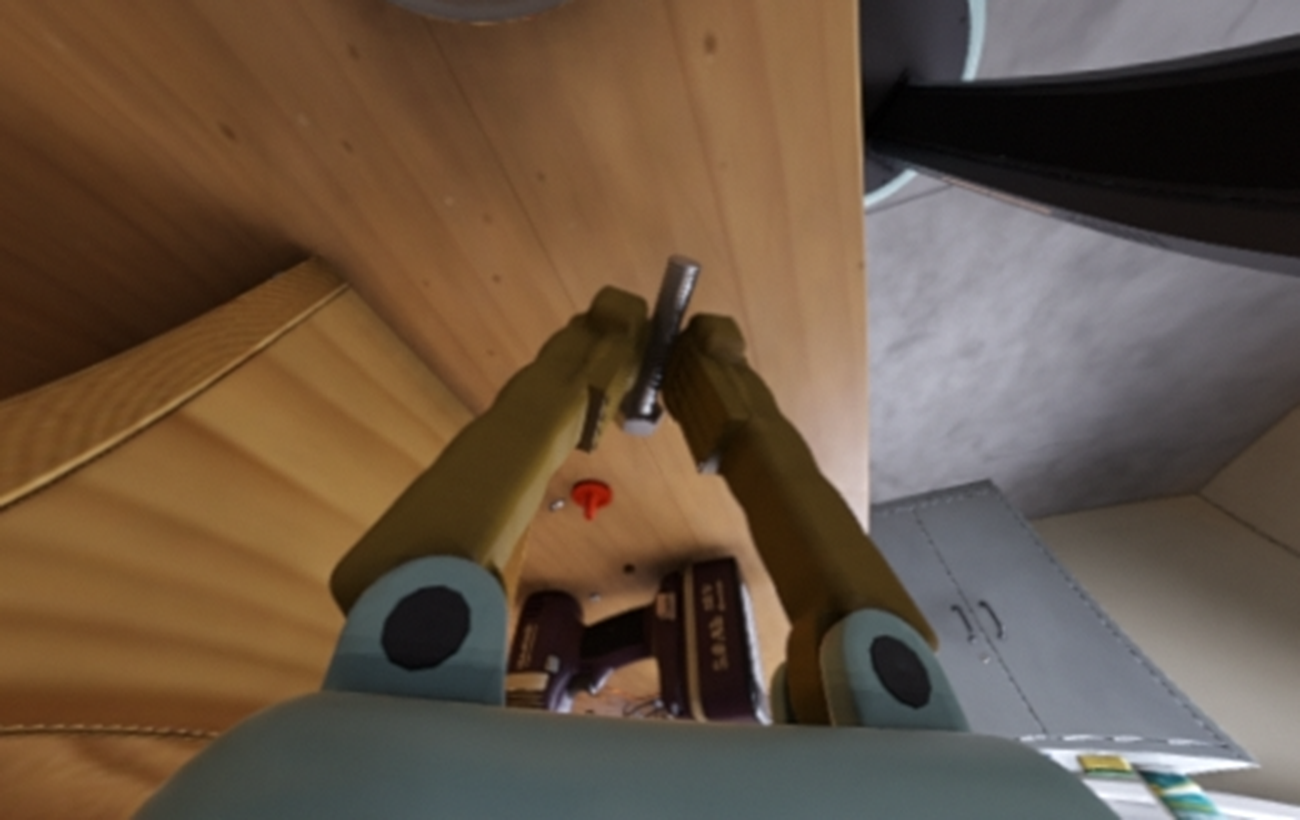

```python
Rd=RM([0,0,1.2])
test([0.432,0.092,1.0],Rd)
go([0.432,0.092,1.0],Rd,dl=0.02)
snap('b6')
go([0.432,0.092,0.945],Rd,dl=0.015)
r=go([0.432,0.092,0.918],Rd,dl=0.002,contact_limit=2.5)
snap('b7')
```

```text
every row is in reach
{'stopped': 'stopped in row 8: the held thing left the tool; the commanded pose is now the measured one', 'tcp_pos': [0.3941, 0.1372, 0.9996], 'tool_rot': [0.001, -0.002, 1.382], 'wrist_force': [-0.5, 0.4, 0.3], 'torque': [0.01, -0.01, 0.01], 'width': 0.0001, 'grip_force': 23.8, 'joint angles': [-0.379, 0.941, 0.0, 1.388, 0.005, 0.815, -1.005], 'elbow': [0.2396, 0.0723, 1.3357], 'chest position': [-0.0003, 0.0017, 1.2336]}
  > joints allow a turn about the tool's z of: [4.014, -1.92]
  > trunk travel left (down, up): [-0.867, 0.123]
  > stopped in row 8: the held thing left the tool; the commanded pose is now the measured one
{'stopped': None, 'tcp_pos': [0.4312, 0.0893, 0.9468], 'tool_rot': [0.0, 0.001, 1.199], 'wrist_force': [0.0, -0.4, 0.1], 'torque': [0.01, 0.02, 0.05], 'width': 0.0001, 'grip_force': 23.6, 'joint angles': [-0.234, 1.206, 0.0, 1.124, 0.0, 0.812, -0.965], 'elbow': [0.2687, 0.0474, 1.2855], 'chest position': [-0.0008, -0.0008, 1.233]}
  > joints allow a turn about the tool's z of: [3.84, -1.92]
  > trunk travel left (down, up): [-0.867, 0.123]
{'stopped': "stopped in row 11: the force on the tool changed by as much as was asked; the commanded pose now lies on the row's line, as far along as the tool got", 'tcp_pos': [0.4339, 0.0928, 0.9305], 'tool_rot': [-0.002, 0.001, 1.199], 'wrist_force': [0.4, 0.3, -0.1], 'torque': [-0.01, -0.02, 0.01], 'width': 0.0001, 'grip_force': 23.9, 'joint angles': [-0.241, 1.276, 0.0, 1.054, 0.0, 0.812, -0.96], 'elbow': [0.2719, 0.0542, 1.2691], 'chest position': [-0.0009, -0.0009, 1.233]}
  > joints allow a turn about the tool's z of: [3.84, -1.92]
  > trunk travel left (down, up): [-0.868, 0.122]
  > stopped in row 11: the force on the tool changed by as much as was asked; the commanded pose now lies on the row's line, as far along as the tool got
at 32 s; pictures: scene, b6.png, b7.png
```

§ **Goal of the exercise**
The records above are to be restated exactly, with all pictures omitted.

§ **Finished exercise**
```python
Rd=RM([0,0,1.2])
test([0.432,0.092,1.0],Rd)
go([0.432,0.092,1.0],Rd,dl=0.02)
snap('b6')
go([0.432,0.092,0.945],Rd,dl=0.015)
r=go([0.432,0.092,0.918],Rd,dl=0.002,contact_limit=2.5)
snap('b7')
```

```text
every row is in reach
{'stopped': 'stopped in row 8: the held thing left the tool; the commanded pose is now the measured one', 'tcp_pos': [0.3941, 0.1372, 0.9996], 'tool_rot': [0.001, -0.002, 1.382], 'wrist_force': [-0.5, 0.4, 0.3], 'torque': [0.01, -0.01, 0.01], 'width': 0.0001, 'grip_force': 23.8, 'joint angles': [-0.379, 0.941, 0.0, 1.388, 0.005, 0.815, -1.005], 'elbow': [0.2396, 0.0723, 1.3357], 'chest position': [-0.0003, 0.0017, 1.2336]}
  > joints allow a turn about the tool's z of: [4.014, -1.92]
  > trunk travel left (down, up): [-0.867, 0.123]
  > stopped in row 8: the held thing left the tool; the commanded pose is now the measured one
{'stopped': None, 'tcp_pos': [0.4312, 0.0893, 0.9468], 'tool_rot': [0.0, 0.001, 1.199], 'wrist_force': [0.0, -0.4, 0.1], 'torque': [0.01, 0.02, 0.05], 'width': 0.0001, 'grip_force': 23.6, 'joint angles': [-0.234, 1.206, 0.0, 1.124, 0.0, 0.812, -0.965], 'elbow': [0.2687, 0.0474, 1.2855], 'chest position': [-0.0008, -0.0008, 1.233]}
  > joints allow a turn about the tool's z of: [3.84, -1.92]
  > trunk travel left (down, up): [-0.867, 0.123]
{'stopped': "stopped in row 11: the force on the tool changed by as much as was asked; the commanded pose now lies on the row's line, as far along as the tool got", 'tcp_pos': [0.4339, 0.0928, 0.9305], 'tool_rot': [-0.002, 0.001, 1.199], 'wrist_force': [0.4, 0.3, -0.1], 'torque': [-0.01, -0.02, 0.01], 'width': 0.0001, 'grip_force': 23.9, 'joint angles': [-0.241, 1.276, 0.0, 1.054, 0.0, 0.812, -0.96], 'elbow': [0.2719, 0.0542, 1.2691], 'chest position': [-0.0009, -0.0009, 1.233]}
  > joints allow a turn about the tool's z of: [3.84, -1.92]
  > trunk travel left (down, up): [-0.868, 0.122]
  > stopped in row 11: the force on the tool changed by as much as was asked; the commanded pose now lies on the row's line, as far along as the tool got
at 32 s; pictures: scene, b6.png, b7.png
```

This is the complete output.